Blackwell sold his stake in Island in 1989 and eventually resigning from the company in 1997.  He went on to form Palm Pictures, a media entertainment company with music, film and DVD releases. In the late 1990s, Blackwell merged Palm Pictures with Rykodisc to form RykoPalm, a new operation. That same year he purchased Netherlands-based conglomerate PolyGram. He stayed on for a few years to supervise the companies that operated under the Island label.
Simultaneously, in the early ’90s, Blackwell created Island Outpost a South Beach based hotels and resorts company that purchased and managed hotels such as the Marlin Hotel in South Beach, Miami and Jamaica’s Strawberry Hill (1992), followed closely by Bahamian Pink Sands and Compass Point and The Caves, Jake’s and Golden Eye, in Oracabessa, Jamaica. Chris currently lives in Jamaica and has made the island his base of operation for several companies.

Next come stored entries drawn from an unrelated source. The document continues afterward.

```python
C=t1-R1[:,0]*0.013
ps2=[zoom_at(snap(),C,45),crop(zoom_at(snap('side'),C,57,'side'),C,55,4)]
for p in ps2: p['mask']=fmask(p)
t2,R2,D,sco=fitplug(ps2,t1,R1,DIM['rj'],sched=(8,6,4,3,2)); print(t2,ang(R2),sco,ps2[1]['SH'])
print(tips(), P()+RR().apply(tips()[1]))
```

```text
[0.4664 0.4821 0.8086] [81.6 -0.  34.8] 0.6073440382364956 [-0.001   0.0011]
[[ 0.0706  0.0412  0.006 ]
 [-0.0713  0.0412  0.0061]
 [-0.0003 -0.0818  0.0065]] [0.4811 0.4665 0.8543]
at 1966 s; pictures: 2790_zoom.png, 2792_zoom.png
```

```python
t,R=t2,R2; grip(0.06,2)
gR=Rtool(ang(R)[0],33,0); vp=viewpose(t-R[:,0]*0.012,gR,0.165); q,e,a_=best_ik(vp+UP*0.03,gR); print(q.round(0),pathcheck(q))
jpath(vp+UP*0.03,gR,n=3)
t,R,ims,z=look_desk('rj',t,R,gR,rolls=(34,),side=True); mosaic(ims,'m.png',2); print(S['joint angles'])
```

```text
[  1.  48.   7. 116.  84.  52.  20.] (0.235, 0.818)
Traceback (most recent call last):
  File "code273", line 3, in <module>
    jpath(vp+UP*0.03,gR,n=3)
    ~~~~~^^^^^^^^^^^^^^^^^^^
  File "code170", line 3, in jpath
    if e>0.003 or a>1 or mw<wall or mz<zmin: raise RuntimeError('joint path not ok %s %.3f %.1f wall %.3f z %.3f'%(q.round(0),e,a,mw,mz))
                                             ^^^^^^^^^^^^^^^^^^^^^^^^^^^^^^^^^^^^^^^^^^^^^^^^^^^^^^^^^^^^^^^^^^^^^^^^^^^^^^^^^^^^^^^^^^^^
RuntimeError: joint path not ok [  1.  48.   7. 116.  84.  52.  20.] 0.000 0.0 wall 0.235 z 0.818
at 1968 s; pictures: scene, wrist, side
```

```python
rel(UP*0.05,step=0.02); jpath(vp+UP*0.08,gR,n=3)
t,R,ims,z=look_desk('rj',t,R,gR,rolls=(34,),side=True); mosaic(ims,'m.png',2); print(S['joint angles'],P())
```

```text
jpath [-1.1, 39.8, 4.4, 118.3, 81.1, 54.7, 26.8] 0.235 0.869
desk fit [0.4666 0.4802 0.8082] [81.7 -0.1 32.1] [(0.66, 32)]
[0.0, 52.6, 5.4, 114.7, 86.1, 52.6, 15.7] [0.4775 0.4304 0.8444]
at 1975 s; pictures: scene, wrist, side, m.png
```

These include multiple hotel properties – Golden Eye, Strawberry Hill in St Andrew, and the Caves in Negril, Jamaica. In recent years he has had some difficulty staying away from his family’s legacy and in 2009 he introduced his own brand of fine rum “Blackwell Black Gold” to the international market.
In April 2009, the UK magazine Music Week named Blackwell the most influential figure in the last 50 years of the British music industry. When he was inducted into the Rock & Roll Hall of Fame in 2001, they described him as the “single person most responsible for turning the world on to reggae music”.  Although others like Johnny Nash and Paul Simon have certainly played a part in introducing reggae music to the US, Chris certainly stands out as the individual who took reggae around the world.  Today at the ripe “young” age of late seventies – when most people who have made such significant contributions to our lives are ready to retire, he spends most of his time with his favorite philanthropic organizations.  Among them – the Island ACTS, the Oracabessa Foundation, the Mary Vinson Blackwell Foundation (established in honor of his late wife to whom he was married from 1998 till 2009), and the Jamaican Conservation Trust.